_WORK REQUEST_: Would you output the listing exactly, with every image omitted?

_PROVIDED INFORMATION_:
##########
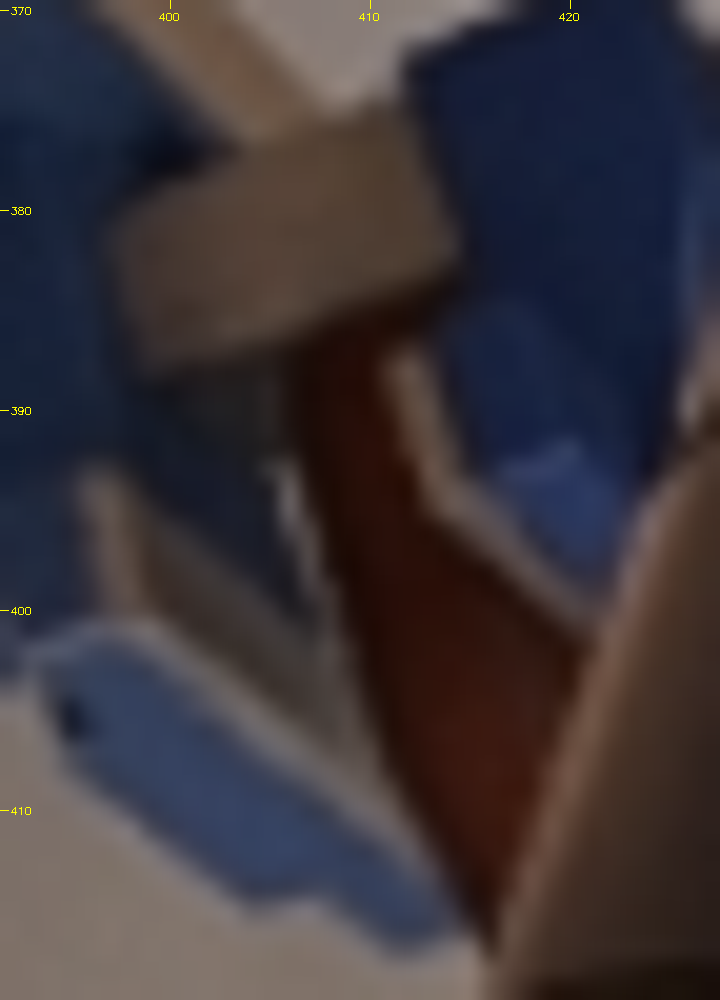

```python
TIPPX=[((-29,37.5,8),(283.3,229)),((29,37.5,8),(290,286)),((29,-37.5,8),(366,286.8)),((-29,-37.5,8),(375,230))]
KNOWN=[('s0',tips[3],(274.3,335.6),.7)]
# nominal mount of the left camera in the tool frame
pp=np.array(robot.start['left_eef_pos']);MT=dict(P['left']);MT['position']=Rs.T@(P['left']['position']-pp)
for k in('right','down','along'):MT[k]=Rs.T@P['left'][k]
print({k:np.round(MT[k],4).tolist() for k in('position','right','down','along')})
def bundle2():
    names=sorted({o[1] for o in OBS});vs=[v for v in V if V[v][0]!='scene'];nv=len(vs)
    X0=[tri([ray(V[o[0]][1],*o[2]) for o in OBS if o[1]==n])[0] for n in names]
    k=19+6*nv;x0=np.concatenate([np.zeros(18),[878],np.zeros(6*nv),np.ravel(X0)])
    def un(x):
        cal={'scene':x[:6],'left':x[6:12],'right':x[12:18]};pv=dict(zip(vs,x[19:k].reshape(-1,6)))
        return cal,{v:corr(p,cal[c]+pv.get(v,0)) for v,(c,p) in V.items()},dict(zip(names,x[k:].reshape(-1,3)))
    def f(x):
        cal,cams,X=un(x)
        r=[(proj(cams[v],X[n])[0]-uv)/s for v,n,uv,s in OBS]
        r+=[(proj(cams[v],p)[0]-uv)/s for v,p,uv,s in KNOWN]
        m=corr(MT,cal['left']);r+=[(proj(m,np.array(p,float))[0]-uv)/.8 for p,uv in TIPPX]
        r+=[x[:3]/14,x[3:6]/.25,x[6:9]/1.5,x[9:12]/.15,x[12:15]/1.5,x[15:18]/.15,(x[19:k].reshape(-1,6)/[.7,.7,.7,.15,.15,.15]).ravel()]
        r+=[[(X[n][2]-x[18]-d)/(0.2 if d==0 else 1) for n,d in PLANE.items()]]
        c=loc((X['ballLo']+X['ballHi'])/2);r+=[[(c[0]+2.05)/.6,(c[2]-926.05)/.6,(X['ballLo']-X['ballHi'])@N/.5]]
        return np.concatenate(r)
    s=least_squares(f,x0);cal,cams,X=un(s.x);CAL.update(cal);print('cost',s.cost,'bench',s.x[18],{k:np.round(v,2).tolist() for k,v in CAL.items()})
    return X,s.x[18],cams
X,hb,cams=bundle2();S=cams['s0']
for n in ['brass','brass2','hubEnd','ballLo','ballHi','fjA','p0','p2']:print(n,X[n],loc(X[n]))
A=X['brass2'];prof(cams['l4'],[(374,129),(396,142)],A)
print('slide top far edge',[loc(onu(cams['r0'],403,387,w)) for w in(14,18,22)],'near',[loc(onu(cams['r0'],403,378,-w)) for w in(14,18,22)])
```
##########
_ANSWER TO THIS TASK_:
```python
TIPPX=[((-29,37.5,8),(283.3,229)),((29,37.5,8),(290,286)),((29,-37.5,8),(366,286.8)),((-29,-37.5,8),(375,230))]
KNOWN=[('s0',tips[3],(274.3,335.6),.7)]
# nominal mount of the left camera in the tool frame
pp=np.array(robot.start['left_eef_pos']);MT=dict(P['left']);MT['position']=Rs.T@(P['left']['position']-pp)
for k in('right','down','along'):MT[k]=Rs.T@P['left'][k]
print({k:np.round(MT[k],4).tolist() for k in('position','right','down','along')})
def bundle2():
    names=sorted({o[1] for o in OBS});vs=[v for v in V if V[v][0]!='scene'];nv=len(vs)
    X0=[tri([ray(V[o[0]][1],*o[2]) for o in OBS if o[1]==n])[0] for n in names]
    k=19+6*nv;x0=np.concatenate([np.zeros(18),[878],np.zeros(6*nv),np.ravel(X0)])
    def un(x):
        cal={'scene':x[:6],'left':x[6:12],'right':x[12:18]};pv=dict(zip(vs,x[19:k].reshape(-1,6)))
        return cal,{v:corr(p,cal[c]+pv.get(v,0)) for v,(c,p) in V.items()},dict(zip(names,x[k:].reshape(-1,3)))
    def f(x):
        cal,cams,X=un(x)
        r=[(proj(cams[v],X[n])[0]-uv)/s for v,n,uv,s in OBS]
        r+=[(proj(cams[v],p)[0]-uv)/s for v,p,uv,s in KNOWN]
        m=corr(MT,cal['left']);r+=[(proj(m,np.array(p,float))[0]-uv)/.8 for p,uv in TIPPX]
        r+=[x[:3]/14,x[3:6]/.25,x[6:9]/1.5,x[9:12]/.15,x[12:15]/1.5,x[15:18]/.15,(x[19:k].reshape(-1,6)/[.7,.7,.7,.15,.15,.15]).ravel()]
        r+=[[(X[n][2]-x[18]-d)/(0.2 if d==0 else 1) for n,d in PLANE.items()]]
        c=loc((X['ballLo']+X['ballHi'])/2);r+=[[(c[0]+2.05)/.6,(c[2]-926.05)/.6,(X['ballLo']-X['ballHi'])@N/.5]]
        return np.concatenate(r)
    s=least_squares(f,x0);cal,cams,X=un(s.x);CAL.update(cal);print('cost',s.cost,'bench',s.x[18],{k:np.round(v,2).tolist() for k,v in CAL.items()})
    return X,s.x[18],cams
X,hb,cams=bundle2();S=cams['s0']
for n in ['brass','brass2','hubEnd','ballLo','ballHi','fjA','p0','p2']:print(n,X[n],loc(X[n]))
A=X['brass2'];prof(cams['l4'],[(374,129),(396,142)],A)
print('slide top far edge',[loc(onu(cams['r0'],403,387,w)) for w in(14,18,22)],'near',[loc(onu(cams['r0'],403,378,-w)) for w in(14,18,22)])
```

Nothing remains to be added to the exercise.